Quotes come through the Flexe sales team.

Pros and cons

✅ Reaches more cities than any other fulfillment provider in this article.

✅ One integration handles distribution and fulfillment across 800+ partners.

✅ Consulting is part of the engagement, not an add-on.

❌ Built for enterprise scale, which makes it overkill for most growth-stage DTC brands.

Take fulfillment back into your hands with Saltbox in 2026

When I really think about it, most brands looking at ShipNetwork alternatives aren't really shopping for a different 3PL.

The actual need is larger than that.

They want capacity that matches what they ship instead of what they're billed for, price visibility, and confidence that the SKU leaving the warehouse today is the one the customer ordered.

Co-warehousing answers each of those directly, and that's what Saltbox was built around.
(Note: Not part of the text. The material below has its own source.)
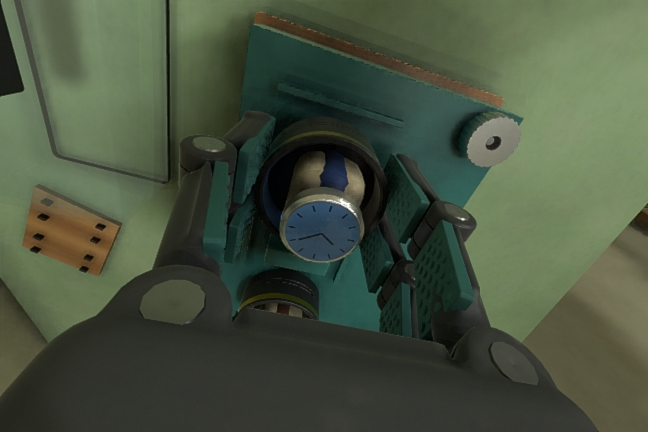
Our co-warehousing model gives you a private suite you can walk into during operating hours, an on-site team that receives inbounds when nobody from your side is there, daily carrier pickups baked into the schedule, and Parsel for label pricing and shipping rates most early-stage brands can't reach on their own.

Five things you carry with the move:

  • Shelf-level visibility into what you actually have on hand today, not a dashboard guess.
  • Full control over the packaging, inserts, and unboxing that the customer sees when the box arrives.
  • Monthly billing flexibility, with the option to graduate to a Warehouse plan as volume scales.
  • A floor full of ecommerce founders running through the same operational decisions every week.

The shift from a 3PL to co-warehousing isn't really a vendor change. It's a shift in how much of the operation stays under your hands.

If that fits the brand, you can book a tour at any of our 12 locations.

⚠️ Disclaimer: This article was last updated on 3rd of June 2026, and if there's any misinterpretation of the information, please contact us, and we will fact-check it.

Frequently asked questions

Is switching from a 3PL expensive?

While there may be upfront costs, switching to a co-warehousing space can reduce long-term expenses by eliminating hidden fees and rigid contracts.

Can I switch 3PLs without pausing fulfillment?

Yes. The parallel-run method lets you migrate inventory and orders to a new provider while your current 3PL continues to fulfill. The key is sequencing the move by SKU, starting with slow-movers, and setting clear rules for which provider handles which orders during the overlap.

What happens to my inventory during a 3PL transition?

Your inventory stays at your current provider until you schedule and execute the move. You'll typically arrange freight pickups or coordinate carrier transfers for existing stock, while routing new supplier inbounds directly to your new location. A full inventory audit before the move is essential to catch discrepancies before they become your new provider's problem.

What are the hidden costs of working with a traditional 3PL?

Traditional 3PLs often come with long-term contracts, rigid pricing structures, and space commitments that don't flex with actual order volume. Brands that outgrow or underlevel their 3PL agreement frequently end up paying for capacity they don't need.